Journeying Back to Self

Chris and I wish you and your family a wonderful New Year.

It’s been fifteen years since Chris was first hospitalized and more than that since he began to show symptoms of psychosis.

Today’s is my last post.

Thank you friends and readers for joining this blog and sticking with us. I started this blog in 2009, and recently welcomed my 150th follower. Thank you for your comments, thank you for personally getting in touch with me and sharing your own stories.

Chris is much older than when we started out and I’ve said and done all that can be said and done. The blog will still be here for reference and entertainment purposes only.
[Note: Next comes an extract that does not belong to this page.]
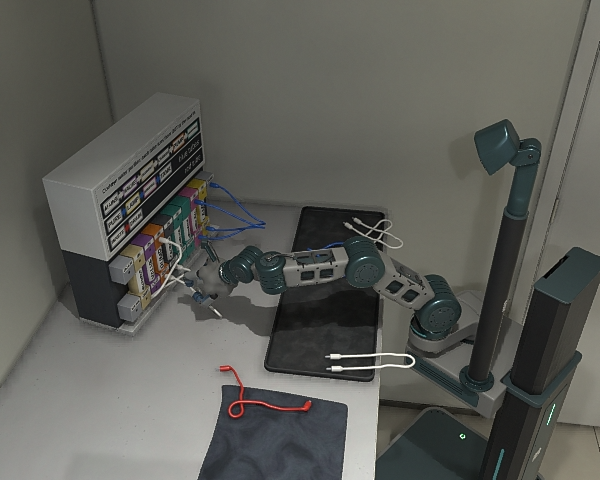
My New Year’s project is to improve the categorization of my posts to make the blog more accessible. Pick a post, any post, and you may find something informative or just fun to read. If you would like a condensed version of the journey, do consider purchasing my book. I can guarantee, you’ll love it.

Just when I thought Chris had plateaued, something surprising happened. Chris’s motor tics have greatly diminished. I’ve noticed, too, that he is taking more initiative, such as going regularly to the gym and by speaking up for himself. The newfound initiative is a welcome sign because the negative symptoms of schizophrenia (motivation/initiative) are the hardest to treat and are what keeps most people with serious mental illness from working or studying.

This sudden shift appears to have been caused by his being prescribed an antidepressant back in August for his OCD symptoms (in addition to the Abilify he has been taking on and off at low doses for years). We learned that an antidepressant could reduce the tics. I’m now wondering if his problem all along has been some form of OCD and underlying depression that got labelled schizophrenia. These labels (and the drugs that are prescribed to treat the symptoms) are increasingly interchangeable (but not always effective).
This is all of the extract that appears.